What you're getting is a segfault - when you're trying to access memory you don't have permission to access. Pointers, at least for userspace, must point to some variable, object, function, etc. You can set a pointer to a variable with the & operator - int* somePtr = &variableToPointTo, or to another pointer - int* someNewPtr = somePtr. In kernel mode (ring 0) or for OS development, you can do that, BUT IT IS NOT ADVISED TO DO SO. In MS-DOS, you could destroy your machine because there was no protection against that.
I have a couple of doubts, I remember some where that it is not possible for me to manually put a variable in a particular location in memory, but then I came across this code
#include<stdio.h>
void main()
{
int *x;
x=0x200;
printf("Number is %lu",x); // Checkpoint1
scanf("%d",x);
printf("%d",*x);
}
Is it that we can not put it in a particular location, or we should not put it in a particular location since we will not know if it's a valid location or not?
Also, in this code, till the first checkopoint, I get output to be 512.
And then after that Seg Fault.
Can someone explain why? Is 0x200 not a valid memory location?
In the general case - the behavior you will get is undefined - everything can happen.
In linux for example, the first 1GB is reserved for kernel, so if you try to access it - you will get a seg fault because you are trying to access a kernel memory in user mode.
No idea how it works in windows.
Reference for linux claim:
Currently the 32 bit x86 architecture is the most popular type of
computer. In this architecture, traditionally the Linux kernel has
split the 4GB of virtual memory address space into 3GB for user
programs and 1GB for the kernel.
Adding to what #amit wrote:
In windows it is the same. In general it is the same for all protected-mode operating systems. Since DOS etc. are no longer around it is the same with all systems except kernel-mode (km-drivers) and embedded systems.
The operating system manages which memory-pages you are allowed to write to and places markers that will make the cpu automatically raise access-violations if some other page is written to.
Up until the "checkpoint", you haven't accessed memory location 0x200, so everything works fine.
There I'd a local variable x in the function main. It is of type "pointer to int". x is assigned the value 0x200, and then that value is printed. But the target of x hasn't been accessed, so up to this point it doesn't matter whether x holds a valid memory address or not.

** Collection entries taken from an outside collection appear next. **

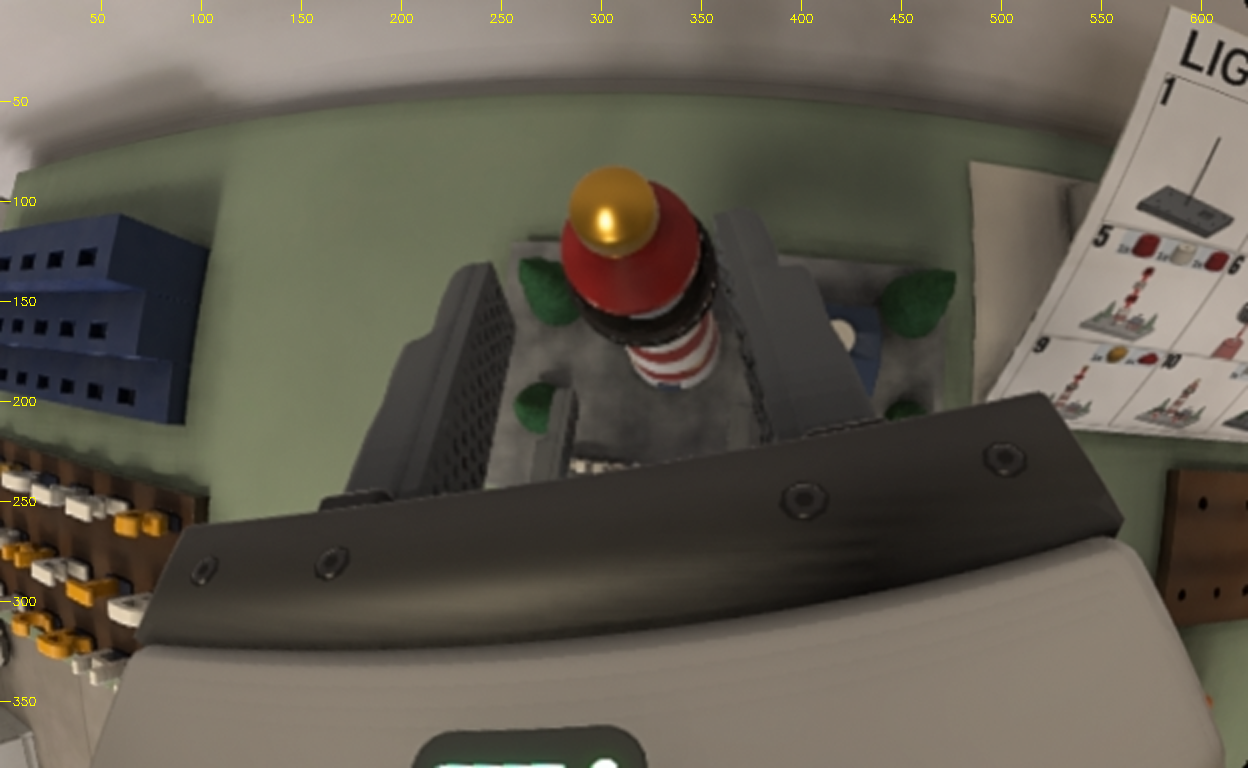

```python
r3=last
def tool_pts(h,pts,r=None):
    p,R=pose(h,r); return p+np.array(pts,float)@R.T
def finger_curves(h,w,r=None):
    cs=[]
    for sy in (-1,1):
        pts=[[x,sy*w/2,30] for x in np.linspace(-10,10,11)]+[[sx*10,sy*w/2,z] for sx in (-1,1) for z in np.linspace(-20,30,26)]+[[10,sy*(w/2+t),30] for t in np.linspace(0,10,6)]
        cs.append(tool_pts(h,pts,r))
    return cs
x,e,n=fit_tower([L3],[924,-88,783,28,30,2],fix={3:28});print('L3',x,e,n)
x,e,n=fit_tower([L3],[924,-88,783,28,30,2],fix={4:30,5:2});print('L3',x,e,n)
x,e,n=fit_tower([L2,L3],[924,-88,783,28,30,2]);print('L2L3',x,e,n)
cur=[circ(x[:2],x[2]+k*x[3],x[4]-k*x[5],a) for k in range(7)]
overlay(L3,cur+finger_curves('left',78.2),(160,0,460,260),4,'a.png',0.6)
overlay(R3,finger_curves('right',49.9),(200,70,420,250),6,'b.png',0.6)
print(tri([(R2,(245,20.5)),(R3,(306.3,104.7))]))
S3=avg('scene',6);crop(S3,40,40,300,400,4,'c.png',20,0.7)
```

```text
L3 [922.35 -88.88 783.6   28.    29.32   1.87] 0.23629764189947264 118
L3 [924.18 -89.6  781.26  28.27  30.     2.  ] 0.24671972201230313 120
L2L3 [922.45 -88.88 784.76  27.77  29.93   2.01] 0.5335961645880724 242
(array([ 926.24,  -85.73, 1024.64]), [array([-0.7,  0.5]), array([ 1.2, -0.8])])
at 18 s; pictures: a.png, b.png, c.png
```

Then scanf tries to write to the memory address you passed in, which is the 0x200 stored in x. Then you get a seg fault, which is certainly sac possible result of trying to write to an arbitrary memory address.
So what are your doubts? What makes you think that this might work, when you come across this code that clearly doesn't?

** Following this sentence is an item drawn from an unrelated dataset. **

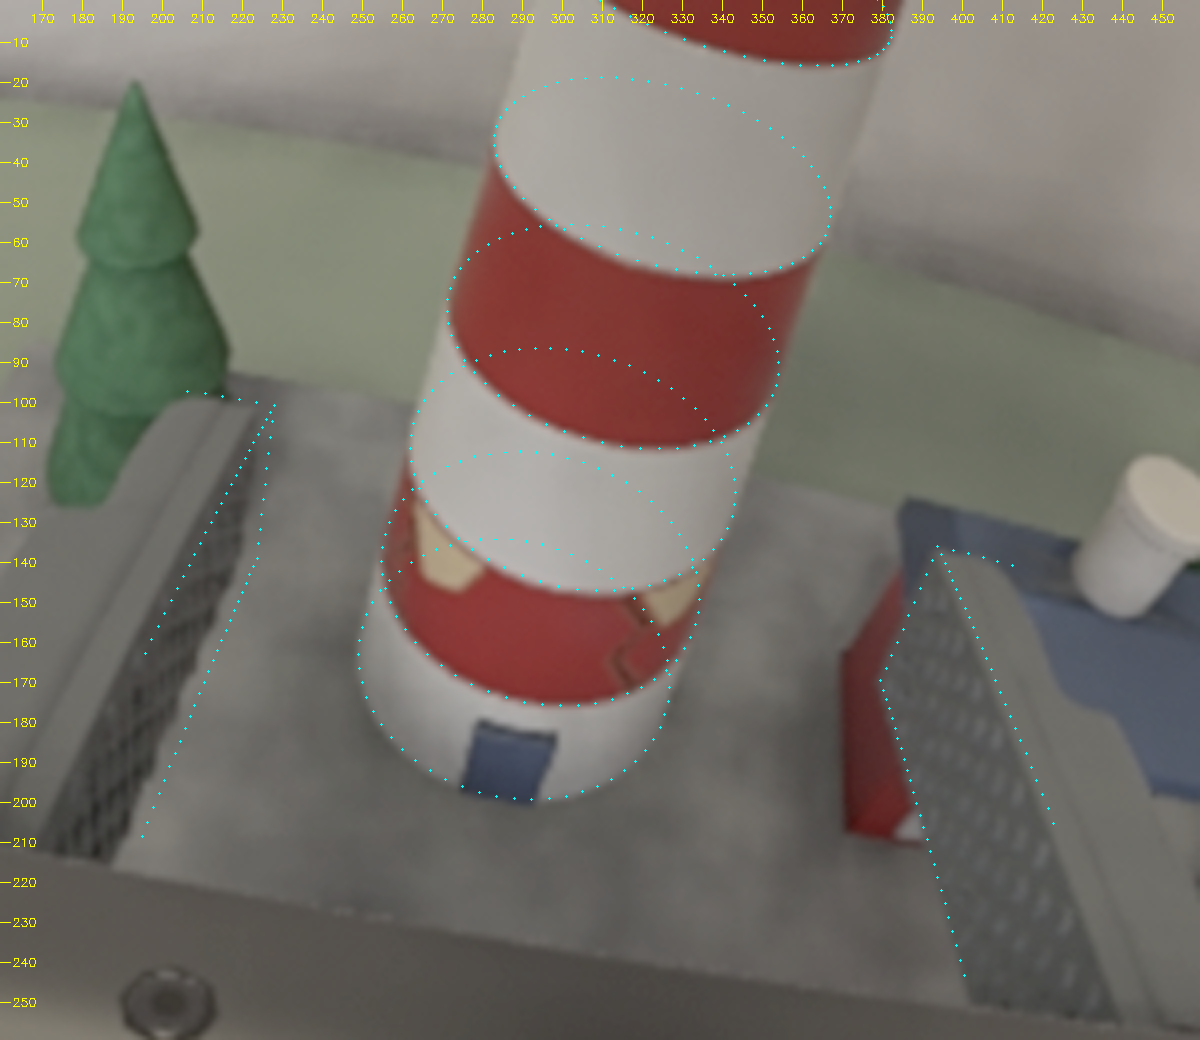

Writing to a particular memory address might work under certain conditions, but is extremely unlikely to in general. Under all modern OSes, normal programs do not have control over their memory layout. The OS decides where initial things like the program's code, stack, and globals go. The OS will probably also be using some memory space, and it is not required to tell you what it's using. Instead you ask for memory (either by making variables or by calling memory allocation routines), and you use that.
So writing to particular addresses is very very likely to get either memory that hasn't been allocated, or memory that is being used for some other purpose. Neither of those is good, even if you do manage to hit an address that is actually writable. What if you clobber sundry some piece of data used by one of your program's other variables? Or some other part of your program clobbers the value you just wrote?
You should never be choosing a particular hard-coded memory address, you should be using an address of something you know is a variable, or an address you got from something like malloc.